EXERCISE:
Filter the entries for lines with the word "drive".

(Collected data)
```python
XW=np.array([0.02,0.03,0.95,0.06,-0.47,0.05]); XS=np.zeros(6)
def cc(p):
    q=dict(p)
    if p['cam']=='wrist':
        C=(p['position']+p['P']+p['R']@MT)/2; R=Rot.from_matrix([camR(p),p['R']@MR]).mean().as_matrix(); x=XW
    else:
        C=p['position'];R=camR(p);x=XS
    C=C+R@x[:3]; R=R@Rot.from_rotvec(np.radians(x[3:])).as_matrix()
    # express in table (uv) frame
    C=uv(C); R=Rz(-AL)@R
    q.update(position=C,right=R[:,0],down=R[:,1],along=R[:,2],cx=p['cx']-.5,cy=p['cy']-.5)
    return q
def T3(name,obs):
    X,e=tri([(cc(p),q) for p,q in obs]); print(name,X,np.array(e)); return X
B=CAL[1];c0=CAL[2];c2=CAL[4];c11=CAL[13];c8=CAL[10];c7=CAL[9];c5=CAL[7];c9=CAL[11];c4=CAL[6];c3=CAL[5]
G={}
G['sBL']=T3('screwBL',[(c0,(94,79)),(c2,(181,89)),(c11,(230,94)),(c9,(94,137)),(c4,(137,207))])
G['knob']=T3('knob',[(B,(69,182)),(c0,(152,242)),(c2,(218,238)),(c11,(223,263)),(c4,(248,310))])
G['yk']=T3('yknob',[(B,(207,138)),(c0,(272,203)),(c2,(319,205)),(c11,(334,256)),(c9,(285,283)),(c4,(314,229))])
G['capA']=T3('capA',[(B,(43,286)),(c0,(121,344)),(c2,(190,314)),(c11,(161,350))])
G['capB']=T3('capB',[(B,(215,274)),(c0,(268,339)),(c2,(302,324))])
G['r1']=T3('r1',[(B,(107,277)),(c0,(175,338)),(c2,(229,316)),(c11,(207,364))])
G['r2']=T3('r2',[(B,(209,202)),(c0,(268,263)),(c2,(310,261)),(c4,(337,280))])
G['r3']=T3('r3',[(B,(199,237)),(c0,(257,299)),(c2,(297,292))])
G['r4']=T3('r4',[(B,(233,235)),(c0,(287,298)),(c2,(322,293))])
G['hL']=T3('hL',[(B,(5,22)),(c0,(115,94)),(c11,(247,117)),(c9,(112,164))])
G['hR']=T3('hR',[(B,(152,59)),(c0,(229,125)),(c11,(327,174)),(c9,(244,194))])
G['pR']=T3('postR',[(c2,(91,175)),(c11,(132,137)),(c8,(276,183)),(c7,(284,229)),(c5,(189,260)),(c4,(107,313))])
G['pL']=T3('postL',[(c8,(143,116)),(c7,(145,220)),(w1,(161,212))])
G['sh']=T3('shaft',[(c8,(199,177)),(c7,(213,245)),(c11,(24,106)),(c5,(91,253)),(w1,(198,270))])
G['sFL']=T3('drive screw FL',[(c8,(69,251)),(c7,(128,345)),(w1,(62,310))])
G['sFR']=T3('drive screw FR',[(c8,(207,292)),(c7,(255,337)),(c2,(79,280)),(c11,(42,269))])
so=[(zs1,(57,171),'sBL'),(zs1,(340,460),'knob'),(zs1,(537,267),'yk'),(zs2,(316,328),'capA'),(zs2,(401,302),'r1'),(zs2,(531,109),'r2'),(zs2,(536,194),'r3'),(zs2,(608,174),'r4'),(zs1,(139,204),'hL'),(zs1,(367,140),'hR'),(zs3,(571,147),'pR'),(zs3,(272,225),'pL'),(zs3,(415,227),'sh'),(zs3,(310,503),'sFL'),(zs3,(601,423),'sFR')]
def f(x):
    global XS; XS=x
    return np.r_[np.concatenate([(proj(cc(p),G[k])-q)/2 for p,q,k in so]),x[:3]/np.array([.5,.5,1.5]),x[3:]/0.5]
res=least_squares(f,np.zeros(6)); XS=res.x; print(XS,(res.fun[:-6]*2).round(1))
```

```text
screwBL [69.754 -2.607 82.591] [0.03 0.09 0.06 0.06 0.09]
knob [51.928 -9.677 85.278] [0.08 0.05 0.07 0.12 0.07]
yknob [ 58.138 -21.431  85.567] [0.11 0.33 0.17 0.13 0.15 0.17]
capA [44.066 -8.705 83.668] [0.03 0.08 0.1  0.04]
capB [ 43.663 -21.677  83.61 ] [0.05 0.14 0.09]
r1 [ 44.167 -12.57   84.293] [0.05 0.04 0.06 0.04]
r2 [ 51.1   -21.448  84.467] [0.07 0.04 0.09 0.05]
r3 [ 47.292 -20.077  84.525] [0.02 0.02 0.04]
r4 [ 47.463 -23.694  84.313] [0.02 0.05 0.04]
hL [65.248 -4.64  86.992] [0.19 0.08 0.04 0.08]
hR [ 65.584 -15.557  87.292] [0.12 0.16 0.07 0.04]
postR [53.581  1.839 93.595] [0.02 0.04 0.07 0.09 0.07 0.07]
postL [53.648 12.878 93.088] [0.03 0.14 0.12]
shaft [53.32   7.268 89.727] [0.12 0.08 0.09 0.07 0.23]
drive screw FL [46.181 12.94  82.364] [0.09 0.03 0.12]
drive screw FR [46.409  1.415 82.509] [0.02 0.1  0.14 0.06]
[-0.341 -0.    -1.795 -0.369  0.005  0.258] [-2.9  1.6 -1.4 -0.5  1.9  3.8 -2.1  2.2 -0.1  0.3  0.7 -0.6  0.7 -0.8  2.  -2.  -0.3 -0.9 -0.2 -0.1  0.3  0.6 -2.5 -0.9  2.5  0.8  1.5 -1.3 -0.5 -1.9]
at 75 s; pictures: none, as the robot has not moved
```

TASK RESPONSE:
G['sFL']=T3('drive screw FL',[(c8,(69,251)),(c7,(128,345)),(w1,(62,310))])
G['sFR']=T3('drive screw FR',[(c8,(207,292)),(c7,(255,337)),(c2,(79,280)),(c11,(42,269))])
drive screw FL [46.181 12.94  82.364] [0.09 0.03 0.12]
drive screw FR [46.409  1.415 82.509] [0.02 0.1  0.14 0.06]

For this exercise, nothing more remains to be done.